Nel caso in cui la qualità degli ovuli di una aspirante madre non fossero di buona qualità o fossero falliti ti i tentativi precedenti, è possibile ricorrere alla pma eterologa che prevede l’impiego di ovuli donati da una donna esterna alla coppia.

“In questo caso – evidenzia Pellicer – la percentuale di successo diventa superiore al 90% se si utilizzano almeno 3 embrioni, offrendo a molte coppie la possibilità di realizzare il sogno di avere un figlio”. Un’altra cosa che può fare la pma è accorciare i tempi per il concepimento. “Ogni mese, la probabilità di una coppia, all’apice della fertilità, quindi tra i 23 e 25 anni, di avere un figlio naturalmente, è intorno al 22%, ma intensificandosi rapporti, aumenta la probabilità di avere una gravidanza.

Nel caso della Pma, la gravidanza inizia proprio nel momento in cui l’embrione è posto in utero con una probabilità del 65%. Per arrivare al 90% sono necessari 3 embrioni: se infatti il primo tentativo non va a buon fine, si può provare il mese successivo e, nell’altro. Arriviamo addirittura al 98% con 5 embrioni”.

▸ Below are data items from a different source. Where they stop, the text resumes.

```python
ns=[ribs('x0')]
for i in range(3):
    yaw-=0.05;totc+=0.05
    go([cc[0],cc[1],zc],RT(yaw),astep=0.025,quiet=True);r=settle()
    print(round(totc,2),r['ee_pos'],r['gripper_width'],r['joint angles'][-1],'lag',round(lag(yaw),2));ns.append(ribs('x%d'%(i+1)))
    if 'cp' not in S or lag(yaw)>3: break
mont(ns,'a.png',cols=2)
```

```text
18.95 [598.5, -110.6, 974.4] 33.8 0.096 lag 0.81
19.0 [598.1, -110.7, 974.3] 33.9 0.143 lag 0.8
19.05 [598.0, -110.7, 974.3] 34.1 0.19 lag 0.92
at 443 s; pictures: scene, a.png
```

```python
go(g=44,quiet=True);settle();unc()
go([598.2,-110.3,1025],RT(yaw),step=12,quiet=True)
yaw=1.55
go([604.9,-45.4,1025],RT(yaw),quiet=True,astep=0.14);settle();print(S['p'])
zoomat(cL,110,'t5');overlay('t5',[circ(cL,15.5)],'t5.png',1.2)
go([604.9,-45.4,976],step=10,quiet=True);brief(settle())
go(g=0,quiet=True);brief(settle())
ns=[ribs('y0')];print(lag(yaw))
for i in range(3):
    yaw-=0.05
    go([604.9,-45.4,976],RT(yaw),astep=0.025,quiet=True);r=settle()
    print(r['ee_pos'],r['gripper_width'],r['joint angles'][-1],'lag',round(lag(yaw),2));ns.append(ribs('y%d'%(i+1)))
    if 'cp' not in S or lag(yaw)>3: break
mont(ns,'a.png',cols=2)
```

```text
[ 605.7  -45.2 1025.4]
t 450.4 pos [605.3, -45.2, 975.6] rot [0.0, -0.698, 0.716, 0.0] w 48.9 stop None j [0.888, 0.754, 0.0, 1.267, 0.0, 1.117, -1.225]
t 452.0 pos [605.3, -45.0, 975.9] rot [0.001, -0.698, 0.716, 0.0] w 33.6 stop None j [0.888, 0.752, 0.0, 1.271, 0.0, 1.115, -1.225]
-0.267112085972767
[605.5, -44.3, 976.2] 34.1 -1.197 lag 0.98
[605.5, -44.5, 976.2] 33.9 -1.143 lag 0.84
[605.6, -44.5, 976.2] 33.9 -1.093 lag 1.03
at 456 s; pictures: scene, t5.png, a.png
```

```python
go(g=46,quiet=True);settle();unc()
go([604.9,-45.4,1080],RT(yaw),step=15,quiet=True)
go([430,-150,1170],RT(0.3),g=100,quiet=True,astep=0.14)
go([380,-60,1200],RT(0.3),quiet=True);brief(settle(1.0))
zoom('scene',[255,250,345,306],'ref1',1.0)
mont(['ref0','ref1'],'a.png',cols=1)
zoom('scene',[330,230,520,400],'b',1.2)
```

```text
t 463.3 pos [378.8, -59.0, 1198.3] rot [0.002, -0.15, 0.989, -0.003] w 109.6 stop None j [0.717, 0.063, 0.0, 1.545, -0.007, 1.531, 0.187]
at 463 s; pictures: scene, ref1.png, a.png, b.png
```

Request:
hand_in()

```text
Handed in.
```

Attenzione, però. “Dobbiamo essere onesti – avverte Pellicer – Nonostante i progressi della medicina riproduttiva, è sempre meglio cercare di avere figli prima dei 37 anni, quando la fertilità è ancora alta.

La Pma non può sostituire l’importanza di incentivare la ricerca di un figlio in età più giovane. Anche nei Paesi più avanzati nel campo della Pma, come Danimarca e Spagna – precisa il professore – solo il 10-11% dei bambini nasce grazie a queste tecniche. In Italia siamo introno al 4%. In ogni caso, il 90% e oltre dei nuovi nati arrivano da gravidanze naturali. Questo significa che il supporto alla natalità deve essere integrato da politiche sociali e culturali solide – non bonus una tantum ma servizi e sgravi fiscali – che incoraggino le coppie a diventare genitori quando hanno un’età biologicamente più favorevole”.